Let’s not forget Cryptocurrencies
Of course, none of this would be possible without cryptocurrency networks. Whilst many people believe that Bitcoin was created as a response to the 2008 financial crisis, the pseudonymous developer, Satoshi Nakamoto, actually proposed Bitcoin in 2007. Bitcoin, of course, would be the inspiration for the thousands of cryptocurrencies that have sprung up since, each one trying to improve on the others. One of the early alternatives to Bitcoin, Ethereum, introduced the concept of smart contracts, which has enabled the creation of NFTs and Layer 2 networks such as the likes of Loopring.
With the uncertainty of the state of the global economy at the moment, people might start looking to cryptocurrencies as a way to protect their assets. If more people start putting their faith and money into crypto, we may see the volatility issues reduce. As cryptocurrencies are decentralised by design, fraud at a low level is virtually impossible.
Choosing to invest in crypto does come with its own set of risks, though. People often refer to holding these currencies as “Being your own bank”, and as cryptocurrencies are unregulated, you have no protection if your currency is stolen or lost, which is why you need to ensure you keep your assets as closely guarded as possible.
For example, you shouldn’t trust a cryptocurrency exchange, such as Binance or Coinbase, as your primary place to store your assets. Sure, they’re great for actually converting your own local currency into the coins you want, then immediately transferring them to your own personal private wallet. Ideally, your wallet should be a hardware, offline wallet. I personally use a Ledger Nano X (not sponsored).
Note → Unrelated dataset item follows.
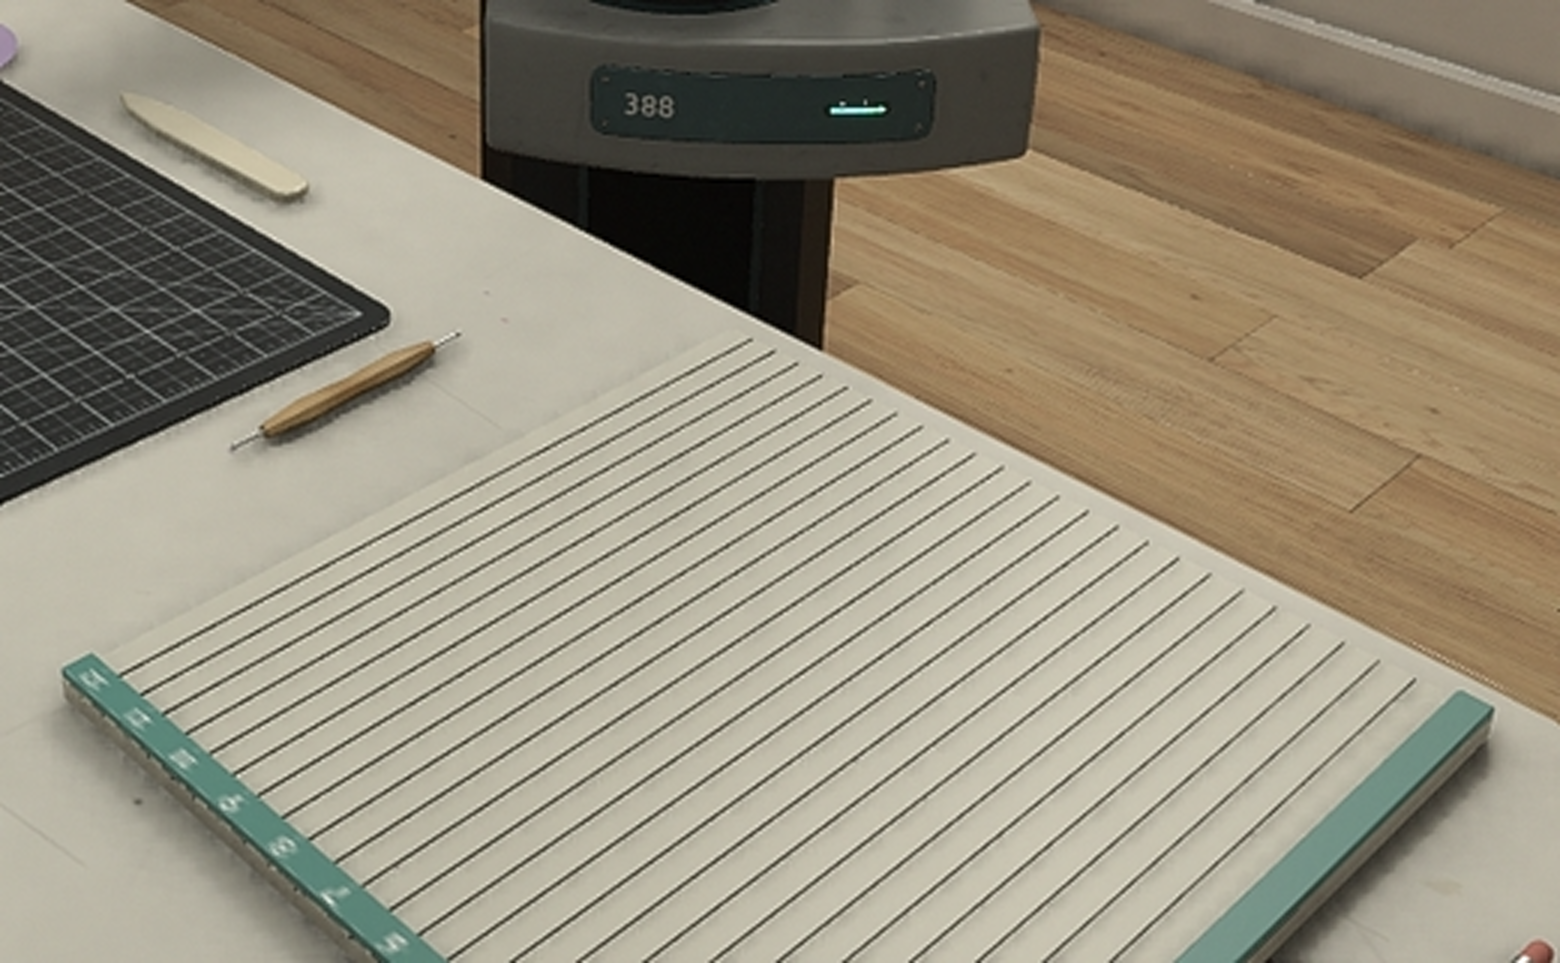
By using a hardware wallet, your private keys never leave the device, meaning that they can’t be stolen in a cyber attack. If your device gets stolen, it’s protected by a PIN which, after the 3rd incorrect attempt, the device resets itself, destroying the private keys. As the owner of such a device, the most important thing to keep safe is the 24-word seed phrase the device generates for you on the initial setup. This 24-word seed phrase is what the device uses to generate your private keys and should never be typed out onto any device that’s not your hardware wallet. This is the basic rule for using a private wallet.
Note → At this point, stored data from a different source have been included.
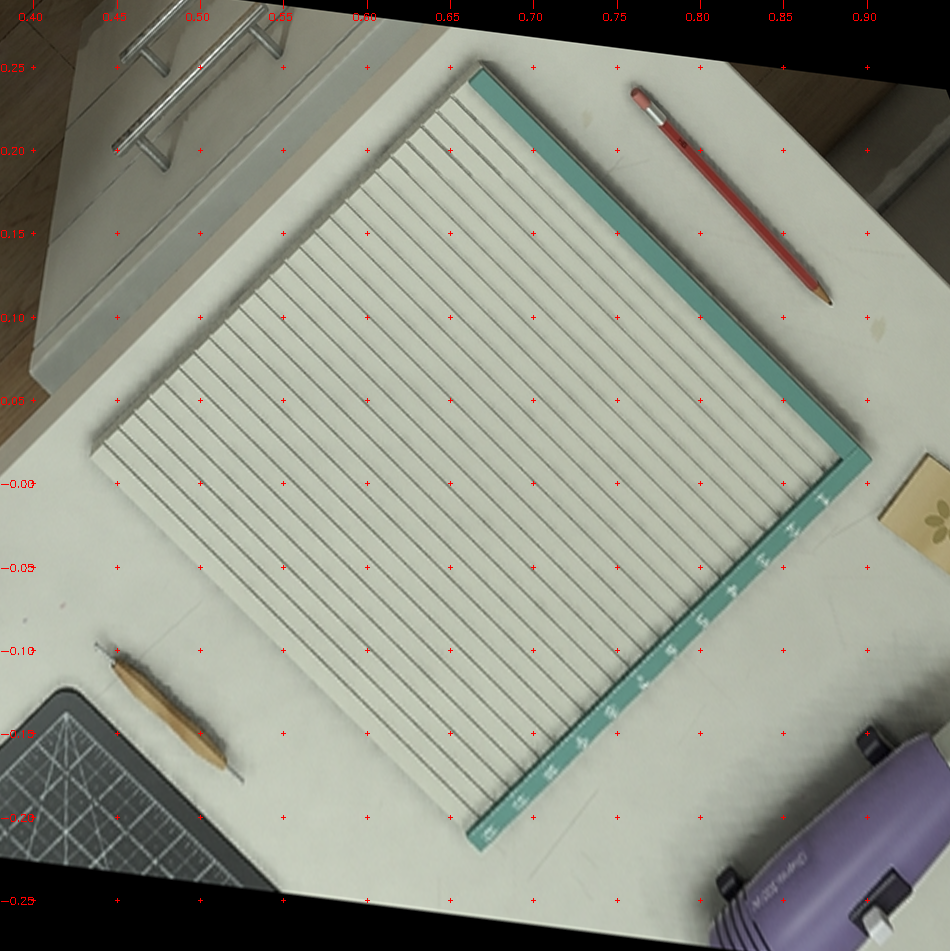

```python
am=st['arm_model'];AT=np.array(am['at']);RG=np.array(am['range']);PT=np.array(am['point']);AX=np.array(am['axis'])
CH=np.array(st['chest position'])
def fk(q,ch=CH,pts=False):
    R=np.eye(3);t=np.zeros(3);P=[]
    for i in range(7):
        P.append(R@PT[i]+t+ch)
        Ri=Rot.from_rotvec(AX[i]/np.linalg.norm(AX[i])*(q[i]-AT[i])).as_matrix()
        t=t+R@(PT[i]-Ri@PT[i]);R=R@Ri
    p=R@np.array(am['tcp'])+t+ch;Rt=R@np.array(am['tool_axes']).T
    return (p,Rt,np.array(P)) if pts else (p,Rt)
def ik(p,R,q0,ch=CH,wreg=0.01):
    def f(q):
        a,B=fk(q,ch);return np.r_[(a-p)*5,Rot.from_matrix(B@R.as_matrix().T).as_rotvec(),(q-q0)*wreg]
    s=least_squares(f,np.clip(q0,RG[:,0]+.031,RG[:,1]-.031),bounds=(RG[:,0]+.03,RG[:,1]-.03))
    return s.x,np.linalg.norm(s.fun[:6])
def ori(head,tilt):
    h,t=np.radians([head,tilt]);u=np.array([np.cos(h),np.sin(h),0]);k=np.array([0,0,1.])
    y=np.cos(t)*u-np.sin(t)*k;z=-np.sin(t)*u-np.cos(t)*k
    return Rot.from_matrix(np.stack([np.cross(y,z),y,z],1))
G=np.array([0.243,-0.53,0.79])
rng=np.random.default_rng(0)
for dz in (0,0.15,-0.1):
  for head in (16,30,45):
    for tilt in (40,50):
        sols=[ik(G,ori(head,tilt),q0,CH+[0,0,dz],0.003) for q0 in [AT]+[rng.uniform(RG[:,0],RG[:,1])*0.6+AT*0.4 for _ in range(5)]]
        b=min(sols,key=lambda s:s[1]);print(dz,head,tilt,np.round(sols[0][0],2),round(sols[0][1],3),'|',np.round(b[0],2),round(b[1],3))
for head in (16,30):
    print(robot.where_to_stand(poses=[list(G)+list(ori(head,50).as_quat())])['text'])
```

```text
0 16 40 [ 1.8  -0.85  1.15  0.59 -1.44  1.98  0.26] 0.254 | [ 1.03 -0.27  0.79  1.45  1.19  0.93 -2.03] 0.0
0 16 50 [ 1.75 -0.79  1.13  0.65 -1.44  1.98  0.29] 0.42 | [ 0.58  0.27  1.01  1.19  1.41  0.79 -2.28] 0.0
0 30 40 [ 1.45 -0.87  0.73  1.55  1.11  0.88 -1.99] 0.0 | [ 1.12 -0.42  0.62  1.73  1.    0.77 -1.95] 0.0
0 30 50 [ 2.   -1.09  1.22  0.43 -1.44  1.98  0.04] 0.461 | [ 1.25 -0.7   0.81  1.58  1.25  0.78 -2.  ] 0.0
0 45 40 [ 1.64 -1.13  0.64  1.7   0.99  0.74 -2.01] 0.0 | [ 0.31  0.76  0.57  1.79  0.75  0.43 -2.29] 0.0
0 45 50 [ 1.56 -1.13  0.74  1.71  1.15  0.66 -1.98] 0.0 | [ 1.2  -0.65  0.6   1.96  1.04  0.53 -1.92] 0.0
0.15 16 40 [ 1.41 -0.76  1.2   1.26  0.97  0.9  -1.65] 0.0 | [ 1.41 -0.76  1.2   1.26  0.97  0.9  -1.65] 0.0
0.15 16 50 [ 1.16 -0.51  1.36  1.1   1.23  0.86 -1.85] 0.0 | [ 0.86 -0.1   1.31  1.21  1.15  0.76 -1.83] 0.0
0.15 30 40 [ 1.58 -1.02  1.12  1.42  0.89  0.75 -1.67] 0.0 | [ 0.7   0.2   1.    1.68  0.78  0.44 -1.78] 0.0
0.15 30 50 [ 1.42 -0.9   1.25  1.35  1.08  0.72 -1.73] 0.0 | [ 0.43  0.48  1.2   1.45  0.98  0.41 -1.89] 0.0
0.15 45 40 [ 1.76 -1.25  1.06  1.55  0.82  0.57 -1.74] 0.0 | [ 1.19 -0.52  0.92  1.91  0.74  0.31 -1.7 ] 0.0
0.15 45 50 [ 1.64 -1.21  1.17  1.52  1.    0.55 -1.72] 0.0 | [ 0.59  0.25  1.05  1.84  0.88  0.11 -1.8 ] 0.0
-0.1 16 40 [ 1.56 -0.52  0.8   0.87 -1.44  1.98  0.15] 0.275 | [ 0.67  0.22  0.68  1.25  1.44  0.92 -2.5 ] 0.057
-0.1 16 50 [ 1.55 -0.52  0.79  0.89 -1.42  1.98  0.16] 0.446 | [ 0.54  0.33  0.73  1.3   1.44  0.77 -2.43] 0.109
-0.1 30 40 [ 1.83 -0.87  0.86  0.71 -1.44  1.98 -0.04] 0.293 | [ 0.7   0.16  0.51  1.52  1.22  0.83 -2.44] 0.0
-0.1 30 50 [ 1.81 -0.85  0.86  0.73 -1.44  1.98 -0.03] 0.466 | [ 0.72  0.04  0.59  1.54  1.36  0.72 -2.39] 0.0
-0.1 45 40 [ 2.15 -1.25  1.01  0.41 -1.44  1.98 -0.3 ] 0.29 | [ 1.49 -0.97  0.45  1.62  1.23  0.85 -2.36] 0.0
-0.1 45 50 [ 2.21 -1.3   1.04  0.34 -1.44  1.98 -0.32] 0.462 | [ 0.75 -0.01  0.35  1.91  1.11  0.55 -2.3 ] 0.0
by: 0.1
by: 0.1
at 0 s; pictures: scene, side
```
The future is now, you say?
To wrap this up, how is this relevant to the “future being now” and “Web 3 is here”? Well, as with most technologies, they’re only useful when adopted by the bigger players. We’ve already seen what crypto and NFTs can do, but who will take that leap to bring it to the masses? Well, the retail game chain GameStop has already launched an ambitious new NFT marketplace, and whilst it currently only sells artwork, music, and video, plans are already in place to start releasing games via its platform, hopefully implementing some of the ideas already discussed here. They’re keeping quiet about the exact details, but I’m sure they’re making sure everything is ready before public release.
But for now, we’ll just have to wait and see what else Web 3 has in store.